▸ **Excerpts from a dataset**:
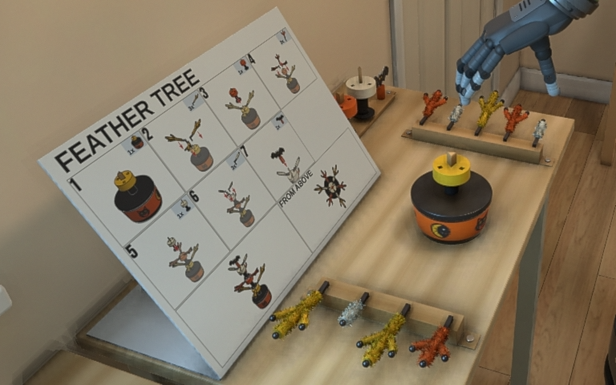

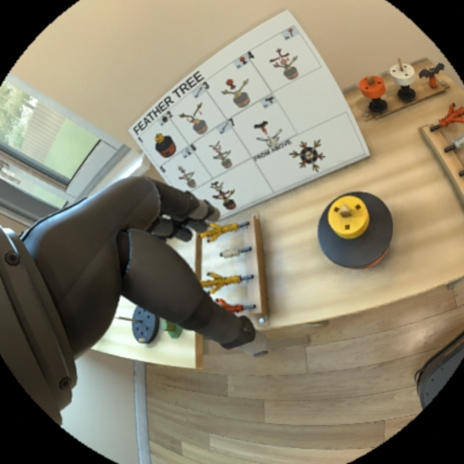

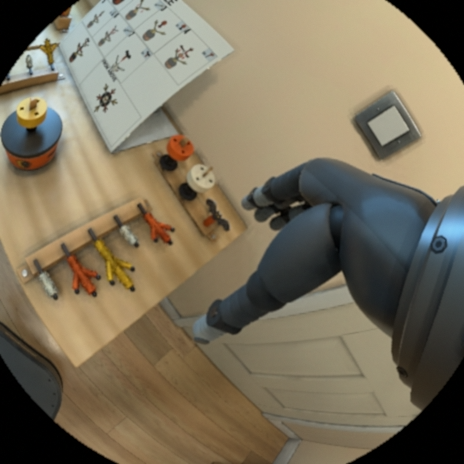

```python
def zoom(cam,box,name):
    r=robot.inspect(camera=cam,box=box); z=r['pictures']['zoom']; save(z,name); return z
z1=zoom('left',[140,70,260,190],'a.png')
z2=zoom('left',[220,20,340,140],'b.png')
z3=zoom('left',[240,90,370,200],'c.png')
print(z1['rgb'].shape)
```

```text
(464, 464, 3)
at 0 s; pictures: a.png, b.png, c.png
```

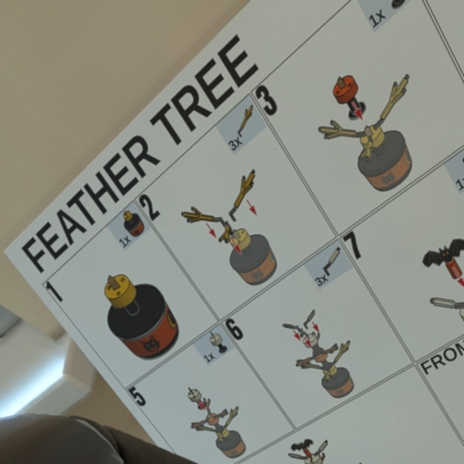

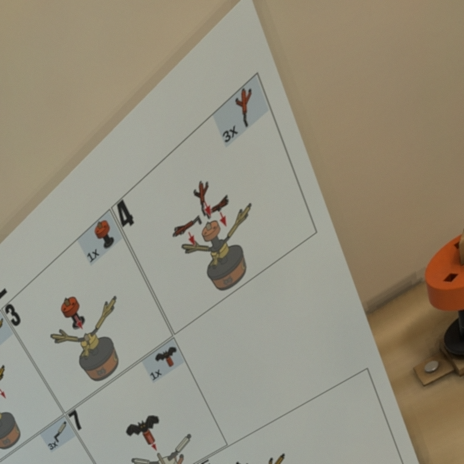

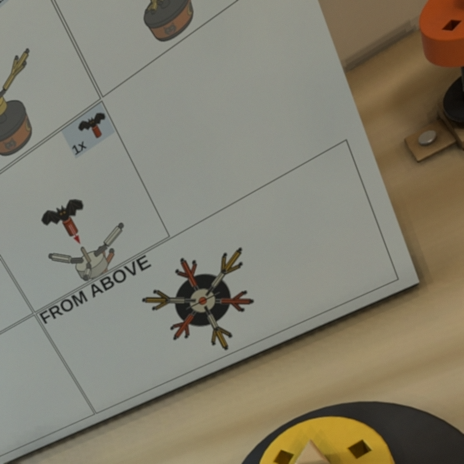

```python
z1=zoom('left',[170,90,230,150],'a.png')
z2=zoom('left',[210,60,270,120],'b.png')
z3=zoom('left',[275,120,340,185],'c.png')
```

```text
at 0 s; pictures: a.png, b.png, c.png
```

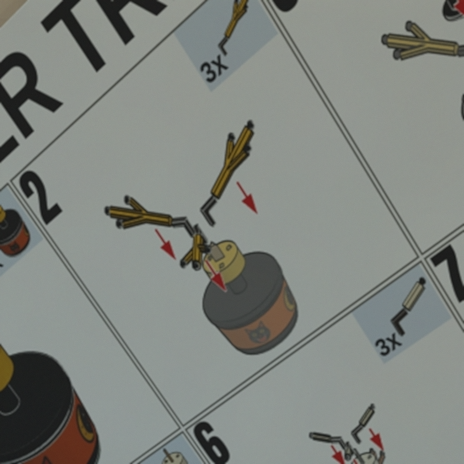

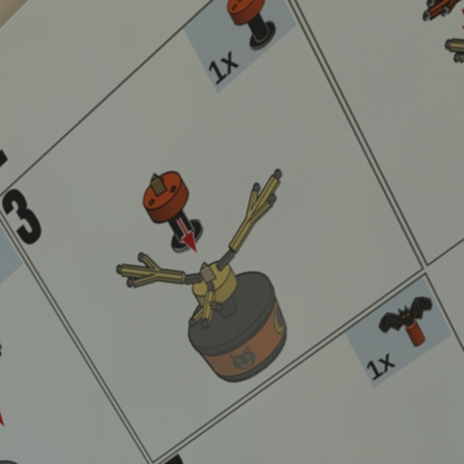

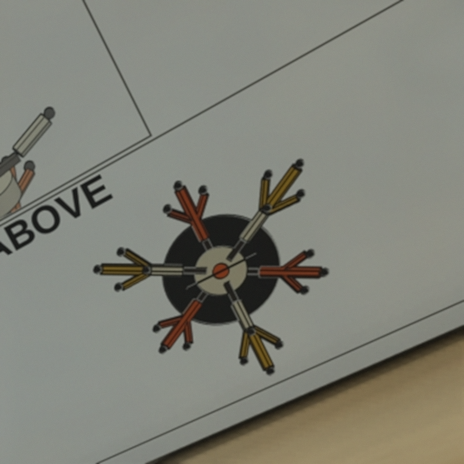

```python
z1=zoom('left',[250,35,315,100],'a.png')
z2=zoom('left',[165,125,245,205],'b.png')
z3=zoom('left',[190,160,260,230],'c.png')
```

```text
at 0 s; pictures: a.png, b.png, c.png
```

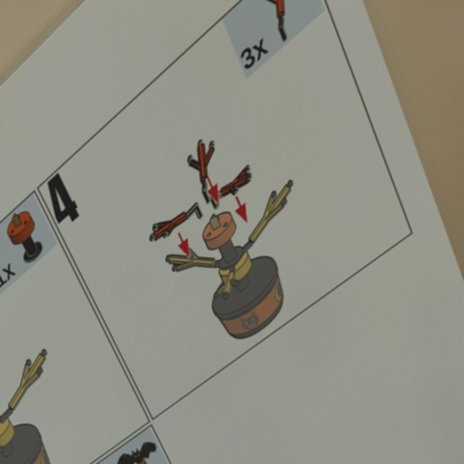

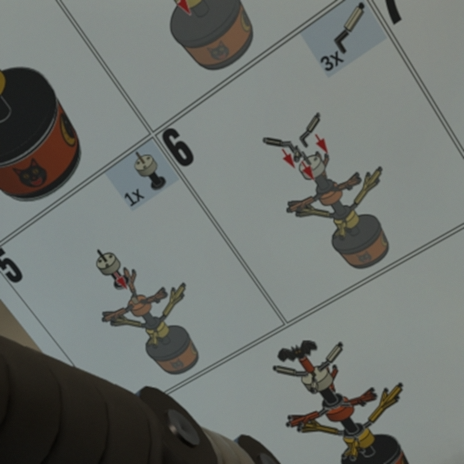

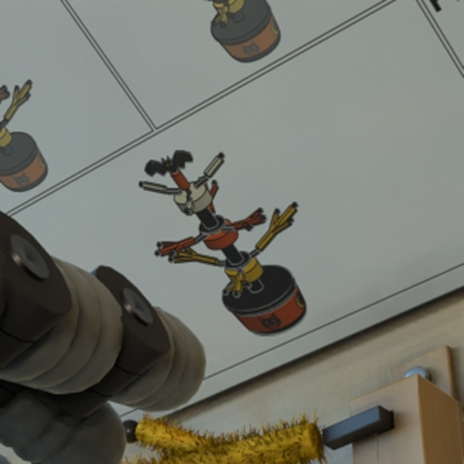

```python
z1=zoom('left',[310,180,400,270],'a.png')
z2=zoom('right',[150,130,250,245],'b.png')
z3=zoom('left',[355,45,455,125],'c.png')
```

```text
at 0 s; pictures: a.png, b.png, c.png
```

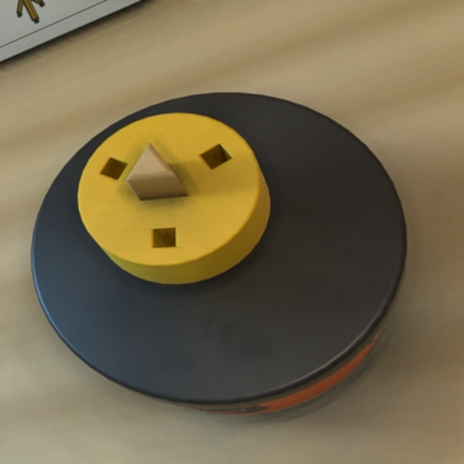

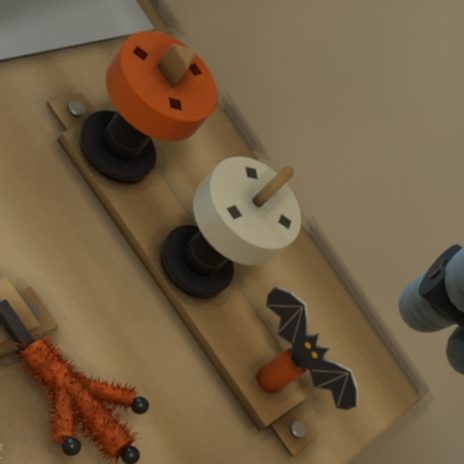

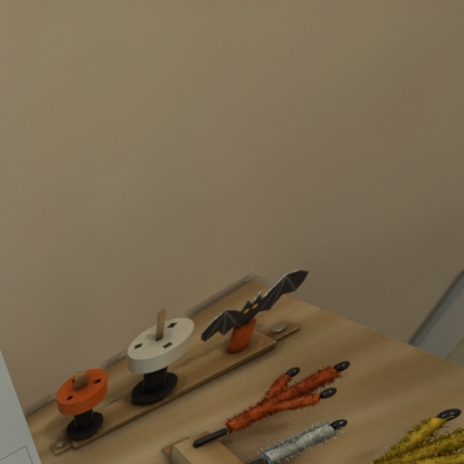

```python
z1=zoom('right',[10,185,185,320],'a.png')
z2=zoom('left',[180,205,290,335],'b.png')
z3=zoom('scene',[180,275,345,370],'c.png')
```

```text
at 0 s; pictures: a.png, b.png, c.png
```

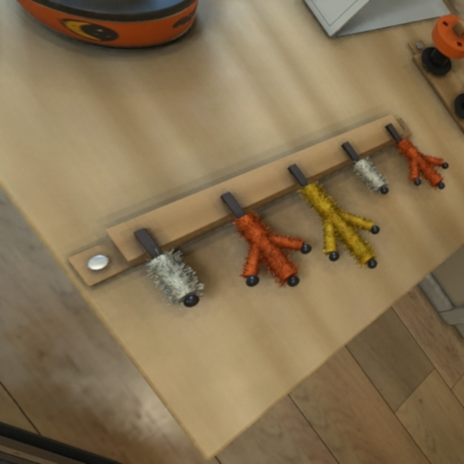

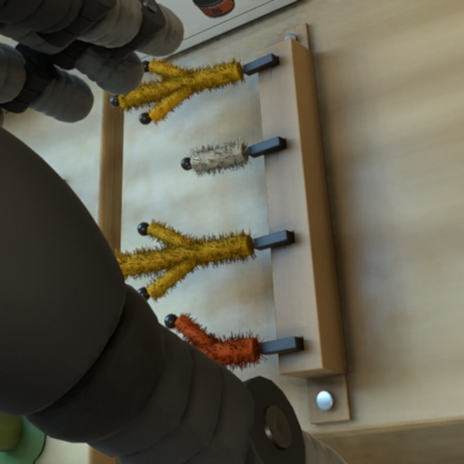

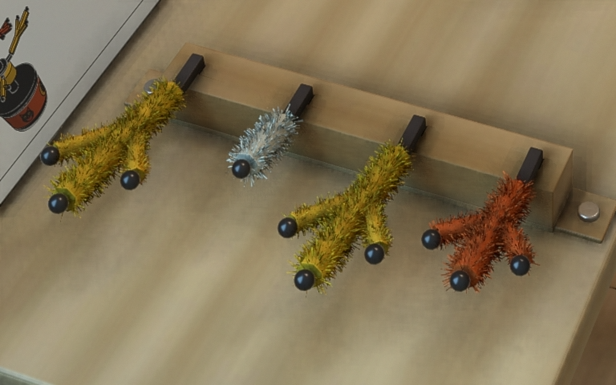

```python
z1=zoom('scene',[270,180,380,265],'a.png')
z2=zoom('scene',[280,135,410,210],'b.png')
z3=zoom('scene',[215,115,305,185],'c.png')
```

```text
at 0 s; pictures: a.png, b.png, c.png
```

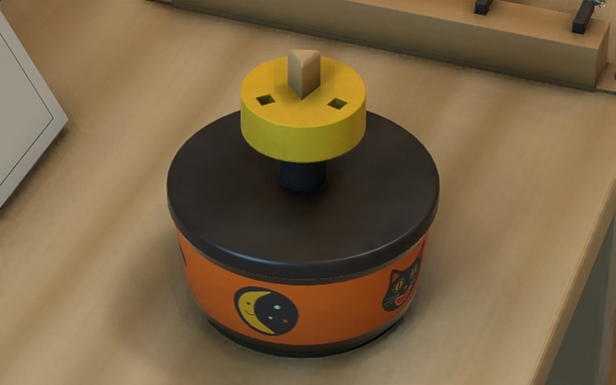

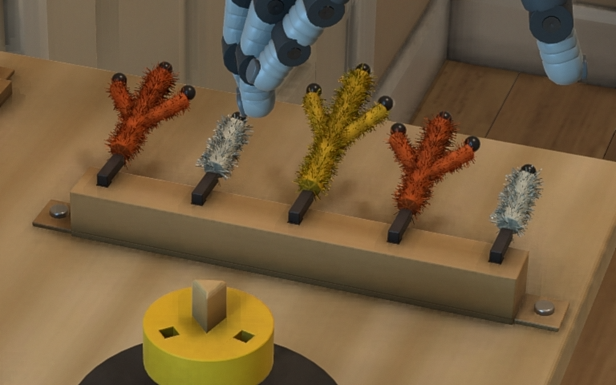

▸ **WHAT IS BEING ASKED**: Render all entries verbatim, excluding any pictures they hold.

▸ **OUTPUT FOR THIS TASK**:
```python
def zoom(cam,box,name):
    r=robot.inspect(camera=cam,box=box); z=r['pictures']['zoom']; save(z,name); return z
z1=zoom('left',[140,70,260,190],'a.png')
z2=zoom('left',[220,20,340,140],'b.png')
z3=zoom('left',[240,90,370,200],'c.png')
print(z1['rgb'].shape)
```

```text
(464, 464, 3)
at 0 s; pictures: a.png, b.png, c.png
```




```python
z1=zoom('left',[170,90,230,150],'a.png')
z2=zoom('left',[210,60,270,120],'b.png')
z3=zoom('left',[275,120,340,185],'c.png')
```

```text
at 0 s; pictures: a.png, b.png, c.png
```




```python
z1=zoom('left',[250,35,315,100],'a.png')
z2=zoom('left',[165,125,245,205],'b.png')
z3=zoom('left',[190,160,260,230],'c.png')
```

```text
at 0 s; pictures: a.png, b.png, c.png
```




```python
z1=zoom('left',[310,180,400,270],'a.png')
z2=zoom('right',[150,130,250,245],'b.png')
z3=zoom('left',[355,45,455,125],'c.png')
```

```text
at 0 s; pictures: a.png, b.png, c.png
```




```python
z1=zoom('right',[10,185,185,320],'a.png')
z2=zoom('left',[180,205,290,335],'b.png')
z3=zoom('scene',[180,275,345,370],'c.png')
```

```text
at 0 s; pictures: a.png, b.png, c.png
```




```python
z1=zoom('scene',[270,180,380,265],'a.png')
z2=zoom('scene',[280,135,410,210],'b.png')
z3=zoom('scene',[215,115,305,185],'c.png')
```

```text
at 0 s; pictures: a.png, b.png, c.png
```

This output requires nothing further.